Defensive end A.J. Epenesa said the work he put in going head-to-head throughout the Hawkeyes spring drills against junior offensive tackle Alaric Jackson — all 6-6, 320 pounds of him — is helping him refine his skills.

"Big AJ, I would say he is the best pass-setting offensive tackle in the Big Ten, at least the best one I’ve gone against," Epenesa said. "Going against someone as good as him, I feel like it’s going to get my game up."

The feeling is mutual.

"Every day, it’s a grind," Jackson said. "Him being versatile, playing inside and out and using all that speed, strength and power, he’s a great player. Overall, he does it all."

The same grind is playing out on the other end of the line, where defensive end Chauncey Golston joins Epenesa in preparing for his first season in the starting lineup.

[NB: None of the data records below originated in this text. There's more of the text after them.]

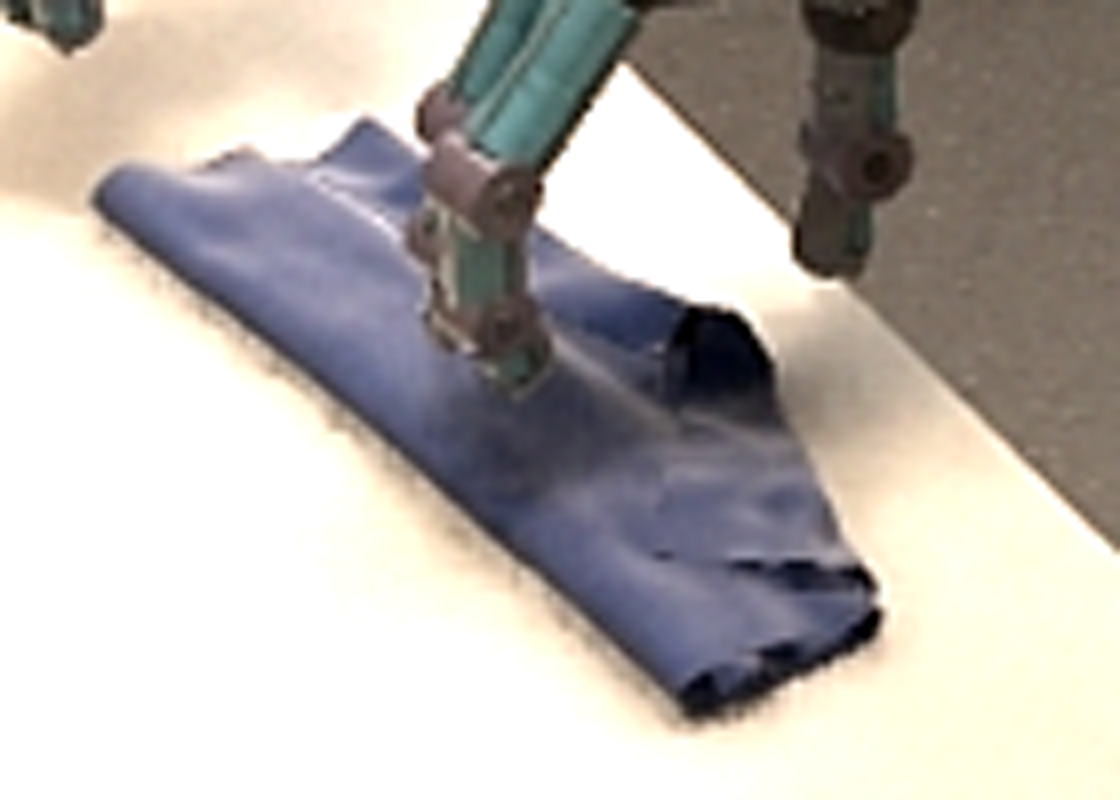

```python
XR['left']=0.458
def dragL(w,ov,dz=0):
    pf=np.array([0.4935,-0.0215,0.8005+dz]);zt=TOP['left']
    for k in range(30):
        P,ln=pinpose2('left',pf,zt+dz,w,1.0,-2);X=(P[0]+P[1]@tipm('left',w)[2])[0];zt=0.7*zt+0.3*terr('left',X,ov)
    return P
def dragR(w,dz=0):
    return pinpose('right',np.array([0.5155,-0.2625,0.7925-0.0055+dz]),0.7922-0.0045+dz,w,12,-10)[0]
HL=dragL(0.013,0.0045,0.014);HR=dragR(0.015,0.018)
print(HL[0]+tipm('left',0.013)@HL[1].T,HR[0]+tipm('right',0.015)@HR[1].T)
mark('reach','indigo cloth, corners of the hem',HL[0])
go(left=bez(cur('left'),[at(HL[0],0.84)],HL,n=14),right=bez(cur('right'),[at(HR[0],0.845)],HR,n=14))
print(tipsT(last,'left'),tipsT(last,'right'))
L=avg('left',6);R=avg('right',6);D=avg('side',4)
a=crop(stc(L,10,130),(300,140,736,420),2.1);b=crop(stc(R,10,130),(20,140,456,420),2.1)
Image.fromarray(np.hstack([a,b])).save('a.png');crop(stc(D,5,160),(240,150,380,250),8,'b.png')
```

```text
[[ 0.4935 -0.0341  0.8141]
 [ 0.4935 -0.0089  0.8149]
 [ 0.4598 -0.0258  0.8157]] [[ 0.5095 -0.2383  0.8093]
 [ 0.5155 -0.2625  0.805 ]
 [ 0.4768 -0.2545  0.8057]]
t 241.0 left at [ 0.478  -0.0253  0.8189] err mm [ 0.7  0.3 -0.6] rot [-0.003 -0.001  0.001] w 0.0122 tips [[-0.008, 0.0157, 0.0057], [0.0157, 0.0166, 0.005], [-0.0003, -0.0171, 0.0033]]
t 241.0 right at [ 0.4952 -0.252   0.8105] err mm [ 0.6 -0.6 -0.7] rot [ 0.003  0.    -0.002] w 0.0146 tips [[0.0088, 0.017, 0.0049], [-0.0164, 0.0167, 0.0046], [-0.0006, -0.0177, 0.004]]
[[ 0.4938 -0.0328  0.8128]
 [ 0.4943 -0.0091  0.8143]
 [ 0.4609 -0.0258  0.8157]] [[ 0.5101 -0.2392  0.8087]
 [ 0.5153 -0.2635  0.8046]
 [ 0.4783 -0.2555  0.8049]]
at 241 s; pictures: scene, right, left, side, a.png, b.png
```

His daily assignment at the onset of spring camp was dealing with Tristan Wirfs, who missed the final weeks of the spring drills with a minor injury.

Pairing starters against starters has always been commonplace in Iowa spring practices.

Things can get a little heated at times, but developing that edge isn’t necessarily a bad thing and coach Kirk Ferentz considers pairing starters against starters as a good way for players — experienced or inexperienced — to learn.

"Steel sharpens steel. Anytime you have good players playing against good players, it’s a good challenge," Ferentz said. "There are some interesting dynamics that go on this time of year or in the preseason, but It’s all healthy for the team."

Over the course of spring practices and fall camp, some familiarity does develop.

"We know each other’s tendencies," Epenesa said.

A "stab club" is one of the most frequent rush moves used by Epenesa, something Jackson has sniffed out as the two have trained against each other.

"He doesn’t even shoot that left hand sometimes. He’ll just fake and I’ll go out there looking silly clubbing at nothing because he doesn’t put his hand out there," Epenesa said.

Epenesa gets it.

It’s that competitive environment that is pushing both to become the best they can be, and helping push the Hawkeyes toward their potential as a team.

"Fall camp and spring ball, it can get tiring going up against the same guy every day," Epenesa said. "AJ and I have been banging head for 15 practices. I love the guy and frustrations get high, but we’re out here to get better and help each other get better. We both know that."

That fits into Epenesa’s primary objective as he works toward the start of his junior season.

"What can I do more? What can I do better? That’s where my thoughts are right now," Epenesa said. "That doesn’t change from one year to the next. I feel like I have a lot to learn and improve at."

Despite not starting as part of an eight-player defensive line rotation, Epenesa earned first-team all-Big honors and led the conference with 10.5 sacks last season. His 37.5 tackles included 16.5 tackles for a loss, and only three Big Ten players forced more than the four fumbles Epenesa forced in 2018.

"There is a lot of room for me to grow," Epenesa said. "And, going up against Big A.J. every day is helping me get there."

One of three returning starters on the offensive line, Jackson earned second-team all-Big Ten recognition last season.

He is working to become a more vocal leader and concentrated this spring on growing the consistency in his run blocking.

"Iowa is known for running the football, so it’s very important for me to get better and for us as a team to take it to the next level in the run game," Jackson said.

He said working opposite of Epenesa on a regular basis is helping make that happen.

"When you go up against somebody as good as A.J., you have to get better if you want to compete," Jackson said. "He’s as good as anybody we will see and to work against him, it only helps me. I hope I can push him as much as he pushes me. If that happens, it will be good for both of us."